Because the dictionary is sorted alphabetically (it has an Index), you don't start at page 1. You flip instantly to 'X'. You find 'Xylophone'. You read the next 50 words. It takes you exactly the same amount of time whether I ask for 'Apple' or 'Zebra'.

This is Cursor Pagination. We stop using page numbers. We use a bookmark. We pass an ID or a timestamp to the backend. The database uses its B-Tree Index to instantly teleport to that ID in O(log N) time, completely bypassing the million rows that came before it.

4. The Implementation

Here is the exact code pattern you drop into your FastAPI and SQLAlchemy architecture. No external magic libraries required.

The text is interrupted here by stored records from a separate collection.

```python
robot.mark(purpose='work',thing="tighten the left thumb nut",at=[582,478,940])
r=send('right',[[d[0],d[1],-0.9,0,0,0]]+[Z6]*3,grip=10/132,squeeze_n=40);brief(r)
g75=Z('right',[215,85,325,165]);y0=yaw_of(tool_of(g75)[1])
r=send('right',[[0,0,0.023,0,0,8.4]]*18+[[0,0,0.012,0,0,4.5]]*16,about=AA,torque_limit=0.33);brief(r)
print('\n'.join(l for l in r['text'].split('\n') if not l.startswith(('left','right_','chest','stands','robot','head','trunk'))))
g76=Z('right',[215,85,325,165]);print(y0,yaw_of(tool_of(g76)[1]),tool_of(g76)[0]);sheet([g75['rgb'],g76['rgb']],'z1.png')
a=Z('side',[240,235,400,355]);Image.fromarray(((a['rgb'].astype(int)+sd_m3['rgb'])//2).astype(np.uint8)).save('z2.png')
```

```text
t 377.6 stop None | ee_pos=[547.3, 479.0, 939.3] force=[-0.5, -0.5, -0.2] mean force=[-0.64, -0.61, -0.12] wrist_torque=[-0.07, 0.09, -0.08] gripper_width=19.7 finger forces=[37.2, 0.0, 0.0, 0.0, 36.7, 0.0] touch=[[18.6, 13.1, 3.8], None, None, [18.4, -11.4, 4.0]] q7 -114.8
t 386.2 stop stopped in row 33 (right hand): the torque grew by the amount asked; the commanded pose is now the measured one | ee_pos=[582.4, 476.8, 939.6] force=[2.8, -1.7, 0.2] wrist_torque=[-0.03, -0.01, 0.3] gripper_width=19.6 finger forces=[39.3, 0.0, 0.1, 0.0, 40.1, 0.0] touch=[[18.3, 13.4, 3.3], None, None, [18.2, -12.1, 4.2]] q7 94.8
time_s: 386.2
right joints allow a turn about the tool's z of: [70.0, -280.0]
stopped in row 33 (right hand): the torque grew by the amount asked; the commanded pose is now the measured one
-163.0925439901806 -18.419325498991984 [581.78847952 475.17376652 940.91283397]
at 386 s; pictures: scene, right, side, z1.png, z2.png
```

The B-Tree Teleport (FastAPI)
from fastapi import APIRouter, Query

router = APIRouter()

@router.get("/api/v1/feed")
def get_infinite_feed(
    # Default to 0 for the very first page load
    last_id: int = Query(0, description="The ID of the last item you saw."),
    limit: int = Query(50)
):
    # 🚨 THE O(1) MAGIC 🚨
    # SELECT * FROM feed WHERE id > {last_id} ORDER BY id ASC LIMIT {limit};
    
    # Pretend this is your SQLAlchemy call
    results = database.query(FeedItem).filter(FeedItem.id > last_id).limit(limit).all()
    
    # We must tell the frontend what their NEXT bookmark should be.
    # We grab the ID of the very last item in this batch.
    next_cursor = results[-1].id if results else None
    
    return {
        "data": results,
        "next_cursor": next_cursor
    }

When the user scrolls to the bottom of the app, the frontend looks at the next_cursor (let's say it's 942), and fires an API call to /api/v1/feed?last_id=942. The database jumps straight to 942. No rows are discarded. No rows are shifted.

5. The Architectural Tradeoff

If Cursor pagination is so fast, why doesn't everyone use it?

Because it strips power from the UI. You cannot build a "Page 45" button at the bottom of the screen. A cursor only knows what comes directly after it. You can only build "Next" and "Previous" buttons.

This is why Facebook, Instagram, and Twitter don't have page numbers. They use Infinite Scroll. It is a brilliant UI pattern that was forced into existence by a brutal backend architectural limitation. You sacrifice random-access page jumping to guarantee the survival of the database.

🛠️ Day 22 Project: Mathematical Proof

Don't take my word for it. I built a raw SQLite backend in the official repository to prove the math.

  • Run the pagination_engine.py file. It generates a local database with 1,000,000 rows.
  • Hit the /api/v1/offset?page=20000 endpoint. Watch the terminal timing. It will take roughly 15-20 milliseconds because SQLite has to physically scan and discard 999,950 rows just to find your 50.
  • Hit the /api/v1/cursor?last_id=999950 endpoint. It will return the exact same data in 0.1 milliseconds. It used the B-Tree index to teleport. The proof is in the execution.